Canadian Catholic priest (1935–2024)

Ian Boyd (January 23, 1935 – January 10, 2024) was a Canadian Catholic priest of the Congregation of Saint Basil, a professor, and a scholar who specialized in the works of G. K. Chesterton.

==Early life and education==
Ian Boyd was born on January 23, 1935, in Prince Albert, Saskatchewan, Canada. He graduated from the University of Saskatchewan in 1956 and received a STB from St. Michael's College at the University of Toronto in 1964. In 1970, he graduated with a PhD from the University of Aberdeen.

==Academic career==
Boyd dedicated his academic career to the study and promotion of Chesterton's literature and thought. He served as the President Emeritus of the G. K. Chesterton Institute for Faith & Culture and was the founding editor of its journal, The Chesterton Review. Boyd's scholarly contributions include authoring "The Novels of G.K. Chesterton" and co-editing "A Hidden Presence—The Catholic Imagination of J. R. R. Tolkien." His lifelong commitment to Chesterton studies and his significant role in academia earned him recognition in literary and Catholic circles worldwide.

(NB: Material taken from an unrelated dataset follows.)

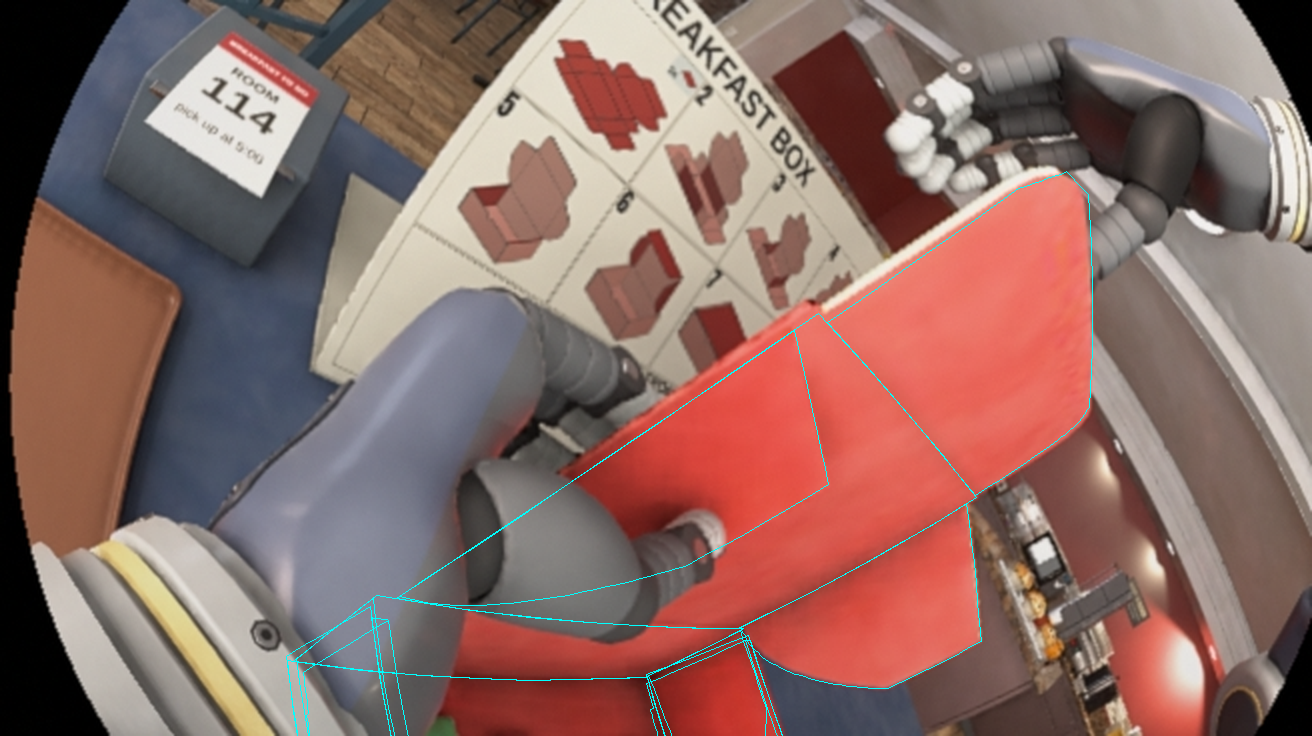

In 1974, while at St. Thomas More College, and after attending the Centenary Conference of the Birth of G. K. Chesterton, he founded the G. K. Chesterton Institute for Faith & Culture and its journal The Chesterton Review.

In 1999 upon the invitation of then-President Robert Sheeran, Father Boyd brought both the Institute and the journal to Seton Hall University, where they are permanently housed at the Center for Catholic Studies, from where he retired in 2020.

In December 2022, the G. K. Chesterton Institute for Faith & Culture presented "A Chestertonian Conversation with Father Ian Boyd" – a 27-minute documentary produced and directed by the G. K. Chesterton Institute for Faith & Culture at Seton Hall University.

==Death==
Boyd died in Edmonton, Alberta on January 10, 2024, at the age of 88.